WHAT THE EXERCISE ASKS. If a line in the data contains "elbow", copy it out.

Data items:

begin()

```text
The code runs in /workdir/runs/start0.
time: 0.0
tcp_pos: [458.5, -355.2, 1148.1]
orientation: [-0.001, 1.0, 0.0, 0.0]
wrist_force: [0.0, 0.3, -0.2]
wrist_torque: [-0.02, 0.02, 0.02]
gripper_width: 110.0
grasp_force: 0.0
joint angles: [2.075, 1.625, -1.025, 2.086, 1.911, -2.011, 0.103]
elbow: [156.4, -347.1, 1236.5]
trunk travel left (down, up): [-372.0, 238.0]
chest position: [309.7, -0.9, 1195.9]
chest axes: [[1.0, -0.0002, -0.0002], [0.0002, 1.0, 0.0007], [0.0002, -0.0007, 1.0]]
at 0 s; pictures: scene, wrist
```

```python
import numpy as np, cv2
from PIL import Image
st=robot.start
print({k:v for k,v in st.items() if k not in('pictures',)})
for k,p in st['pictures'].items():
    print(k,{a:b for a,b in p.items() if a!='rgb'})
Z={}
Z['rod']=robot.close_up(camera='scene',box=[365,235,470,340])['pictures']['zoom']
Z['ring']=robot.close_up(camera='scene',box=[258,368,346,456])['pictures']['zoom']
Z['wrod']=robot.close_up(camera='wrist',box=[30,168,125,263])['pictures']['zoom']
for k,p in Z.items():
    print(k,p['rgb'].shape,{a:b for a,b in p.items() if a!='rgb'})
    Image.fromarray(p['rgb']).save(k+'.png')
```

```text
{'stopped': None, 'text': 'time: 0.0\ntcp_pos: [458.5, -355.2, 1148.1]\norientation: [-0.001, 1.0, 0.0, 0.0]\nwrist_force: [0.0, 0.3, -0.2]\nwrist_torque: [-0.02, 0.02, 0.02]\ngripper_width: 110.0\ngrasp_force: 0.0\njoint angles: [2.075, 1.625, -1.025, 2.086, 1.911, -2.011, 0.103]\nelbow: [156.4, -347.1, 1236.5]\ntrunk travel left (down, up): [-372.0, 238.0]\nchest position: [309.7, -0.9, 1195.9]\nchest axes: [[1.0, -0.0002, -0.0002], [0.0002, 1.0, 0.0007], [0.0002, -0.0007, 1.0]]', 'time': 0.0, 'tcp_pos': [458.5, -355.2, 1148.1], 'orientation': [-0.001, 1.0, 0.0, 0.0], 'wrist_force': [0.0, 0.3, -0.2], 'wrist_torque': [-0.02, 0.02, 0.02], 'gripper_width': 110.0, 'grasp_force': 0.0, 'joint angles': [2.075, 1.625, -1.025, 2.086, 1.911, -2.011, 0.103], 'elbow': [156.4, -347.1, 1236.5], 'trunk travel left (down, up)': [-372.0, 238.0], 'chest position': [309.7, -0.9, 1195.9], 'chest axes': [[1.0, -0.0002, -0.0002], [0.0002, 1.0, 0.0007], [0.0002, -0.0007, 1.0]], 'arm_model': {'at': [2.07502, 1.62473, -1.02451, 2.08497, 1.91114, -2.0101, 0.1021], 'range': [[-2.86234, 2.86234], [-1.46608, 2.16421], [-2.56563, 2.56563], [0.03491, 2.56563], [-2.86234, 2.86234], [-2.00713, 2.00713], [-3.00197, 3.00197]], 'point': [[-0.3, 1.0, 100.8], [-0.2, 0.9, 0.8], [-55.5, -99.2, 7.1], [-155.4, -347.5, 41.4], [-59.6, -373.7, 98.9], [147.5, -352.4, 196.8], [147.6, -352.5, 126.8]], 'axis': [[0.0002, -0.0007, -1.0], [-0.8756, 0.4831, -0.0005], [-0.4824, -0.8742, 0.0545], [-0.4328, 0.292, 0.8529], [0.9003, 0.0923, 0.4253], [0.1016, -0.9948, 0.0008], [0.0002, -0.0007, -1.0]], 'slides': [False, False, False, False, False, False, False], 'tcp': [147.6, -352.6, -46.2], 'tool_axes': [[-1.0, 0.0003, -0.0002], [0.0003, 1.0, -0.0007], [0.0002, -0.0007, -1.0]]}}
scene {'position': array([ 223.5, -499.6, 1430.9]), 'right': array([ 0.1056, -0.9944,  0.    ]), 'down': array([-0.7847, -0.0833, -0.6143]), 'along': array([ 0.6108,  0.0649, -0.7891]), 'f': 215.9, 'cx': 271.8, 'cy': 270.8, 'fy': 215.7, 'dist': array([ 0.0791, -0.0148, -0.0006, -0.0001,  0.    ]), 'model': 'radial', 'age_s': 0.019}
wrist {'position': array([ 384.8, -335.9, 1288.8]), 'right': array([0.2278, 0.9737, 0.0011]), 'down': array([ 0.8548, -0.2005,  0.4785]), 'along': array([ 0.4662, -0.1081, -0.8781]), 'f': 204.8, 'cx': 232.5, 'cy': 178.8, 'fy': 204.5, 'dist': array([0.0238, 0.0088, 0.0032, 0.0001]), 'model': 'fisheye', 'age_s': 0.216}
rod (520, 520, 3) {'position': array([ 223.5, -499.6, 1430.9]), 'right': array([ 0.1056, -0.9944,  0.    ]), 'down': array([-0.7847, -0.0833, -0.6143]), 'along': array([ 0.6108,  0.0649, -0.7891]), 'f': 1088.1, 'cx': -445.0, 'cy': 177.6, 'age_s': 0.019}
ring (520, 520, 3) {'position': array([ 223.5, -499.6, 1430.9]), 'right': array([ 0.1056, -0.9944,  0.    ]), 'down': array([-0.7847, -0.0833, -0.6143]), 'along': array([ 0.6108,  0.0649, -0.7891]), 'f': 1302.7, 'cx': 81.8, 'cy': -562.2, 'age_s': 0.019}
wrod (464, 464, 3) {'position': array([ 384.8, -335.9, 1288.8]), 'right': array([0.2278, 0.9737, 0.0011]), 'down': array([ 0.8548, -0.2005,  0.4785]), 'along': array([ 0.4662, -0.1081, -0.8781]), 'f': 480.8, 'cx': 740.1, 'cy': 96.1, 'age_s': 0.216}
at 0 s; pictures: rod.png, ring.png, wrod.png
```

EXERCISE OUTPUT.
elbow: [156.4, -347.1, 1236.5]
{'stopped': None, 'text': 'time: 0.0\ntcp_pos: [458.5, -355.2, 1148.1]\norientation: [-0.001, 1.0, 0.0, 0.0]\nwrist_force: [0.0, 0.3, -0.2]\nwrist_torque: [-0.02, 0.02, 0.02]\ngripper_width: 110.0\ngrasp_force: 0.0\njoint angles: [2.075, 1.625, -1.025, 2.086, 1.911, -2.011, 0.103]\nelbow: [156.4, -347.1, 1236.5]\ntrunk travel left (down, up): [-372.0, 238.0]\nchest position: [309.7, -0.9, 1195.9]\nchest axes: [[1.0, -0.0002, -0.0002], [0.0002, 1.0, 0.0007], [0.0002, -0.0007, 1.0]]', 'time': 0.0, 'tcp_pos': [458.5, -355.2, 1148.1], 'orientation': [-0.001, 1.0, 0.0, 0.0], 'wrist_force': [0.0, 0.3, -0.2], 'wrist_torque': [-0.02, 0.02, 0.02], 'gripper_width': 110.0, 'grasp_force': 0.0, 'joint angles': [2.075, 1.625, -1.025, 2.086, 1.911, -2.011, 0.103], 'elbow': [156.4, -347.1, 1236.5], 'trunk travel left (down, up)': [-372.0, 238.0], 'chest position': [309.7, -0.9, 1195.9], 'chest axes': [[1.0, -0.0002, -0.0002], [0.0002, 1.0, 0.0007], [0.0002, -0.0007, 1.0]], 'arm_model': {'at': [2.07502, 1.62473, -1.02451, 2.08497, 1.91114, -2.0101, 0.1021], 'range': [[-2.86234, 2.86234], [-1.46608, 2.16421], [-2.56563, 2.56563], [0.03491, 2.56563], [-2.86234, 2.86234], [-2.00713, 2.00713], [-3.00197, 3.00197]], 'point': [[-0.3, 1.0, 100.8], [-0.2, 0.9, 0.8], [-55.5, -99.2, 7.1], [-155.4, -347.5, 41.4], [-59.6, -373.7, 98.9], [147.5, -352.4, 196.8], [147.6, -352.5, 126.8]], 'axis': [[0.0002, -0.0007, -1.0], [-0.8756, 0.4831, -0.0005], [-0.4824, -0.8742, 0.0545], [-0.4328, 0.292, 0.8529], [0.9003, 0.0923, 0.4253], [0.1016, -0.9948, 0.0008], [0.0002, -0.0007, -1.0]], 'slides': [False, False, False, False, False, False, False], 'tcp': [147.6, -352.6, -46.2], 'tool_axes': [[-1.0, 0.0003, -0.0002], [0.0003, 1.0, -0.0007], [0.0002, -0.0007, -1.0]]}}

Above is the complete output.